FIG. 2 is a flow chart illustrating an example method for detecting and identifying small objects in an image using a machine learning algorithm performed by a UAV.

It should be noted that in the description of method 200, features of the method may be used in both singular and plural forms, and in various aspects of the method, both forms may be used unless explicitly stated otherwise. For example, the term "object" may refer to both one object of interest and to a plurality of objects of interest. Thus, the term "specified parameter" may refer to a parameter of one search object, or may refer to parameters of a plurality of search objects.

The result of detecting and identifying a small object may be to select a set of pixels associated with the object of interest depicted on the image and to determine the object of interest using the selected set of pixels.

As shown in fig. 2, the claimed method 200 for detecting and identifying small objects in images obtained from detection module 110 using a calculation module 120 implementing at least one machine learning algorithm may include a series of sequential steps performed by the components that make up UAV 100.

According to the flowchart shown in fig. 2, detection module 110 may generate at least one image for analysis during UAV100 flight at step 210. In one aspect, UAV100 may fly along a given route and under real-time control, while UAV100 may also be configured to dynamically adjust the route. In one aspect, the detection module 110 may generate the ground image at least once per second from the air. The resulting size of the generated image and, accordingly, the picture presented by the image may be adjusted and may depend on the capabilities of the detection module 110 itself and the computing capabilities of the autonomous device that may implement the computing module 120. At the same time, the pictures in the obtained images should have high resolution for analysis, as the flight of UAV100 may be performed at heights exceeding 100 meters (e.g., 150 meters) so that the obtained images may be analyzed.

In one aspect, step 210 may additionally specify the flight path, photography mode, and parameters (e.g., frame/second frequency, image resolution) of UAV100 prior to image generation. Further, the computing module 120 may obtain data about at least one object to search for the object in the obtained image. The data about the object may be another image representing the object, a description of the object, a shape, a color, an estimated size, etc. of the object.

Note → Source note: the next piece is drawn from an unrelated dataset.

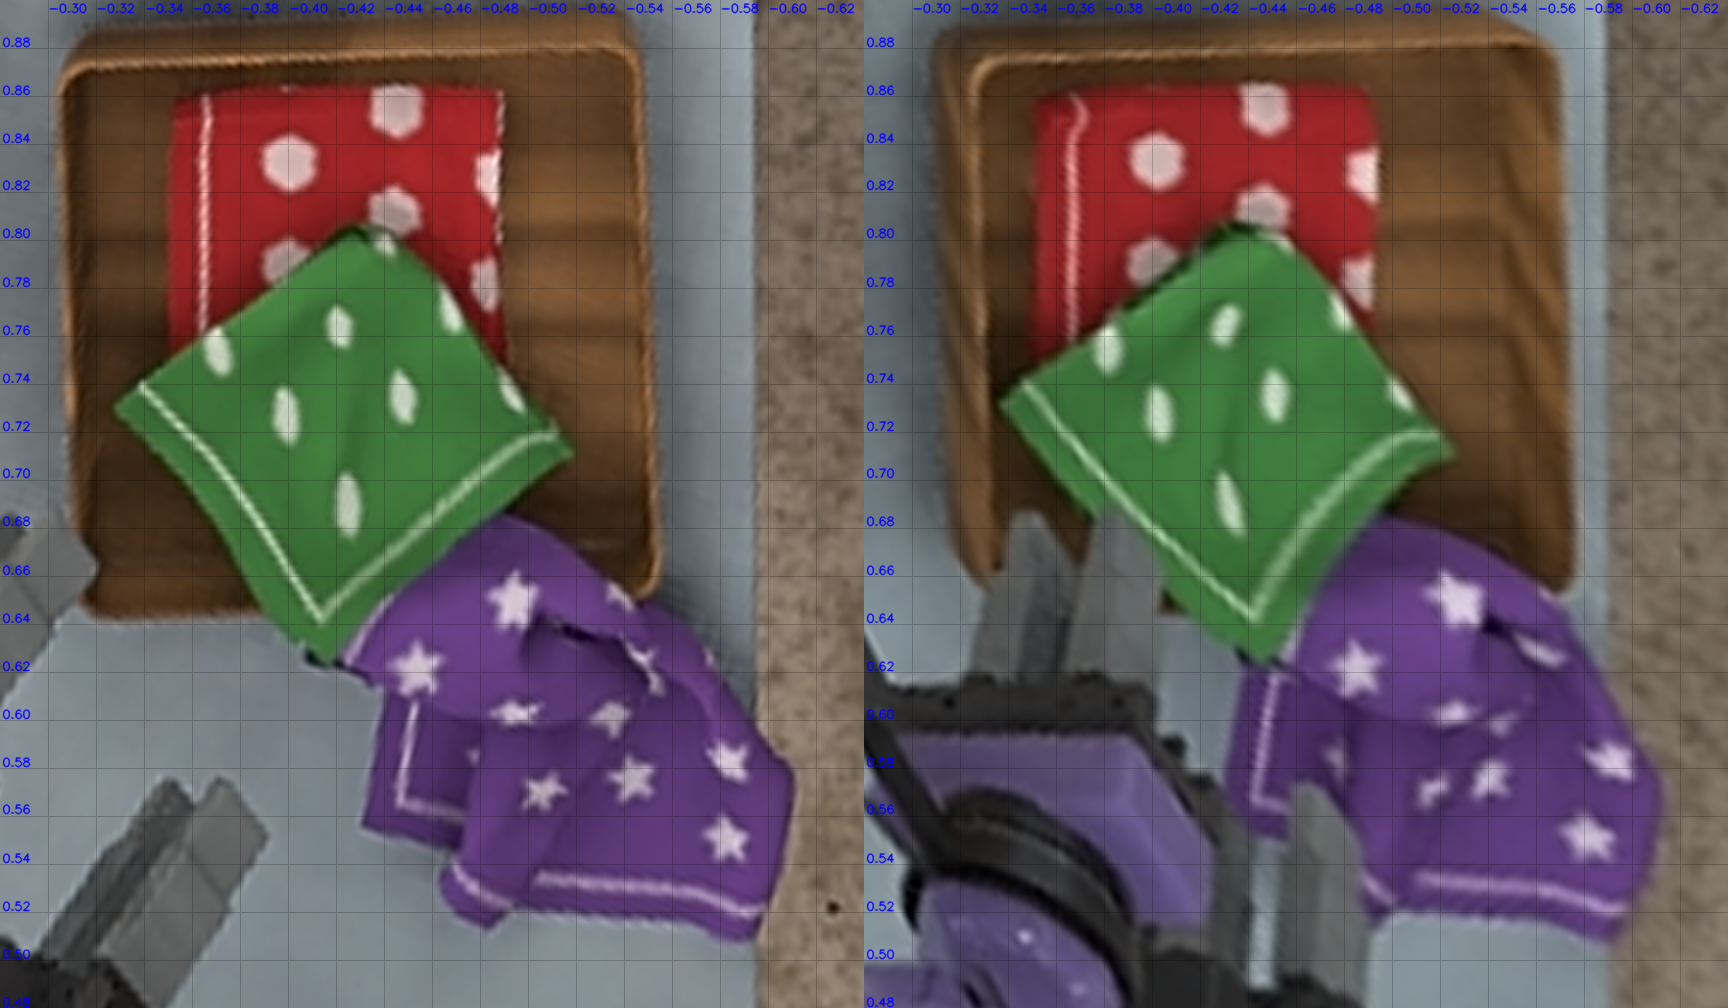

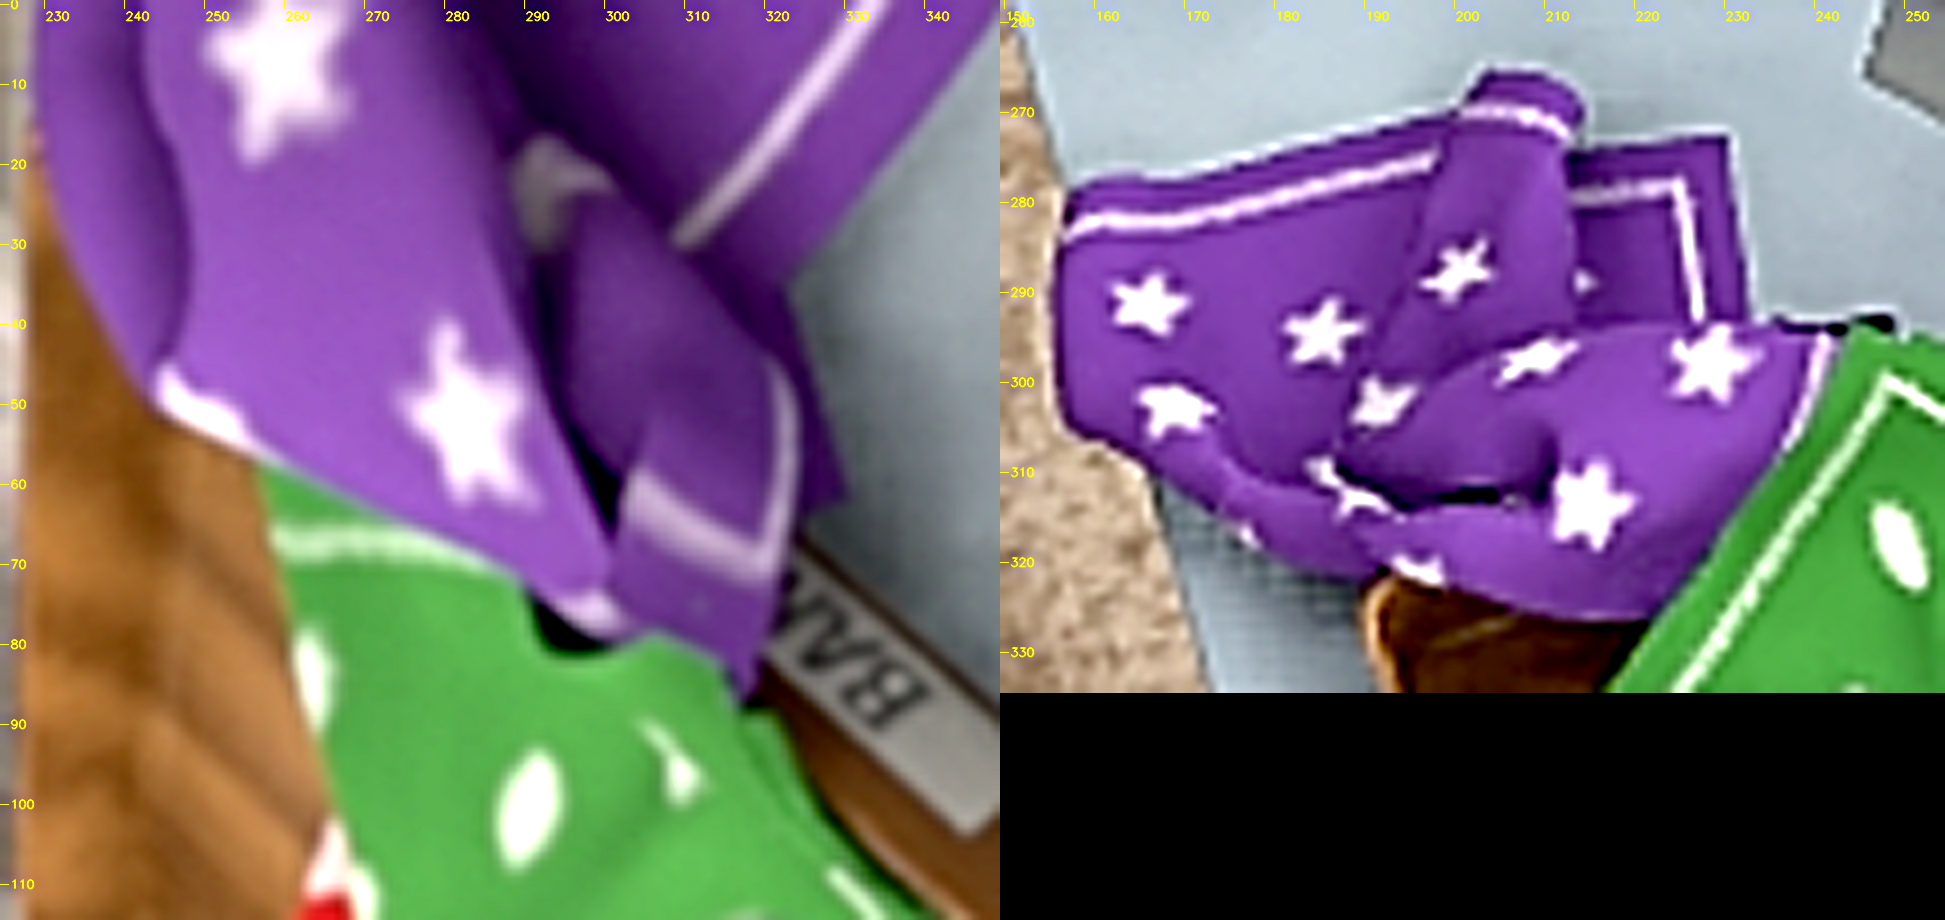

In one aspect, in response to obtaining the image, the detection module 110 may send the obtained data to the calculation module 120 at step 220. The transmitted data may contain at least one image depicting the detected object. Furthermore, in real-time, computing module 120 may additionally receive location information (e.g., GPS coordinates and altitude of UAV 100) when the image was generated.

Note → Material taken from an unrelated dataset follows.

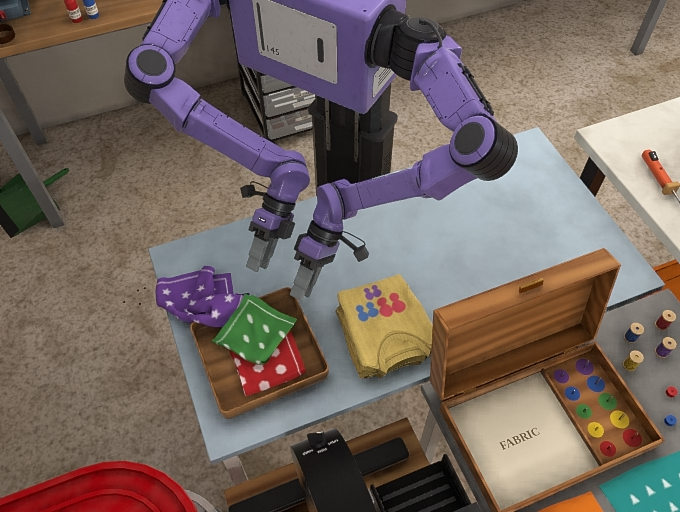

In one aspect, at step 230, the computing module 120 may analyze each received image in real-time using a machine learning algorithm to search for at least one object that meets the criteria provided in the search options.

It should be noted that in one aspect, the machine learning algorithm may include an Artificial Neural Network (ANN). In one aspect, an ANN may be preselected to search for generated images to perform detection and identification of objects of interest based on specified parameters. Furthermore, the ANN may be pre-trained and may be configured to dynamically perform additional training. Training may be performed based on a list of prepared images on which similar objects of interest are depicted under different climatic conditions, from different angles and with different background illumination. Advantageously, the training process may utilize images of the object of interest made under limited visibility conditions. Furthermore, the ANN may be trained based on the provided search parameters just prior to starting searching for the object of interest. The search parameter may be a parameter characterizing the object of interest, such as, but not limited to, a size, a color, a geometry, or a set of shapes. For example, if the object of interest is a person, the search parameters provided may include, but are not limited to, the size of the person, hair color, the type and color of clothing they may be wearing. If the object of interest is a building or a vehicle, the search parameters may include, but are not limited to, the size, color, type of object or portion thereof. In other words, a feature element of a building or vehicle may be specified as a search parameter.

As used herein, limited visibility refers to difficult weather conditions (fog, side light, sunset, etc.), as well as other reasons that may be only partially visible from above UAV100 or from viewing the object of interest at an angle to the flight of UAV 100. For example, when a person is found in a forest in summer, the branches and leaves often cover most of the surface of the land and possibly also most of the object of interest. Thus, an ANN may be trained to detect segments of an object of interest, such as, but not limited to, only parts of the human body (arms, legs, shoulders, head, etc.) that are detectable in an image. The ANN may also be trained to make decisions on the detection of objects of interest based on analysis of the detected fragments.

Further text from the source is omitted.